I was reading the following proof from a lecture note:
Theorem: Let X and Y be two projective non-singular curves which are birationally equivalent. Then they are isomorphic.
Proof: $X$ and $Y$ are birationally equivalent $\implies$ $\exists$ open sets $U \subseteq X$ and $V \subseteq Y$ such that there is an isomorphism $\phi: U \to V$. Since $Y$ is projective and $X$ is non-singular, we can obtain a morphism $\psi_1: X \to Y$ extending $\phi$. Similarly, there is morphism $\psi_2:Y \to X$ extending $\phi^{-1}$. Finally, X and Y are Hausdorff spaces and since $\psi_1\circ\psi_2:Y \to Y$ and $\psi_2\circ\psi_1: X \to X$ extend $\phi\circ\phi^{-1} = id_V$ and $\phi^{-1}\circ\phi = id_U$ respectively, we have $\psi_2\circ\psi_1 = id_Y$ and $\psi_1\circ\psi_2 = id_X$. Thus X and Y are isomorphic.
I'm completely fine with the Algebraic geometry part of the proof. What I'm struggling with is the Topology part. X is a Hausdorff space and $\psi_2\circ\psi_1: X \to X$ is an extension of $\phi^{-1}\circ\phi = id_U$ for open set $U \subseteq X$. Why does this imply $\psi_1\circ\psi_2 = id_X$? Can someone explain?
My definition of Projective variety and curve: A subset $Y$ of $\mathbb{P}^n$ is an algebraic set if it is zero set of a homogeneous polynomial in $k[x_0,x_1,...,x_n]$. A projective variety is an irreducible algebraic set in $\mathbb{P}^n$ under Zariski topology. A projective curve is a projective variety of dimension 1.
Edit1: Is it true that open subset of a projective variety is always dense? Then I can see why the proof follows. But is this fact even true?
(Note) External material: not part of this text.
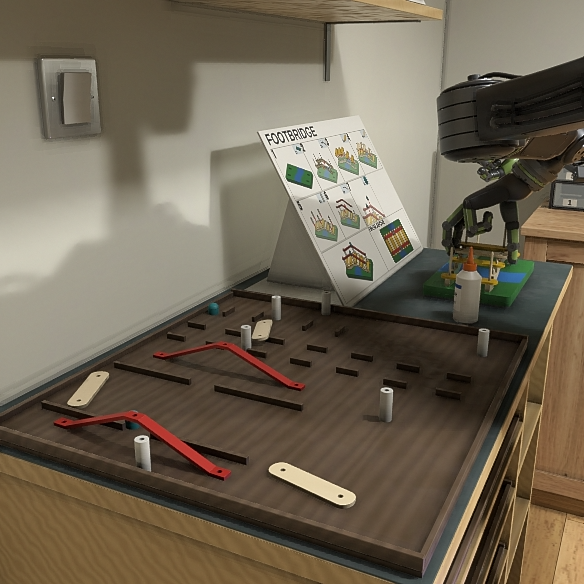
Edit2: I want to prove the above theorem using the following lemma:
Let $X$ be a curve, $Y$ a projective variety and $P \in X$ a non-singular point. Any rational map $\phi: X \to Y$ is defined at $P$.
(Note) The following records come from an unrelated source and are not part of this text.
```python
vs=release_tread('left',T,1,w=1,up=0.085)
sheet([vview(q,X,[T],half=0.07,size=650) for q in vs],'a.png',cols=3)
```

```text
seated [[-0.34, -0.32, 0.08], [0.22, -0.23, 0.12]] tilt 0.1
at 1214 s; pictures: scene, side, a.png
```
As you can see, the above proof used this lemma when it said "we can obtain a morphism $\psi_1: X \to Y$ extending $\phi$". So even if the above proof doesn't make sense, can you give another easy proof of this theorem that uses the above lemma (with the definition of projective curve I've mentioned)?
For the question you ask in edit 1, any open subset of an irreducible topological space is dense. As your definition of variety includes irreducibility, the answer is yes.
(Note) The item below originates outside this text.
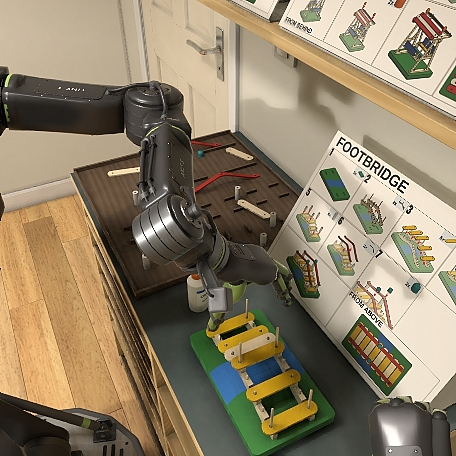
For the method of solution of the problem using the fact you wrote in your second edit, the key statement is that the locus of agreement of two morphisms of varieties is closed(*). The strategy of the outlined proof is fine - if we let $U\subset X$ and $W\subset Y$ be the open sets where our rational morphisms $f_1:X\dashrightarrow Y$ and $f_2:Y\dashrightarrow X$ are defined, then $f_1\circ f_2: Y\to Y$ and $f_2\circ f_1:X\to X$ are rational maps which are equal to the identity on some open subset of $Y$ and $X$ respectively. By the lemma, $f_1\circ f_2$ and $f_2\circ f_1$ can be extended to honest morphisms $Y\to Y$ and $X\to X$. But this means that $f_1\circ f_2$ and $id_Y$ coincide on a dense open subset, so they're equal; similar reasoning for $f_2\circ f_1$ and $id_X$ gives that $X\cong Y$.
(*) This statement needs further conditions to be true once we upgrade to schemes - see here once you're at that level. If the quoted proof had said "separated" instead of Hausdorff, that would be a nod to this fact.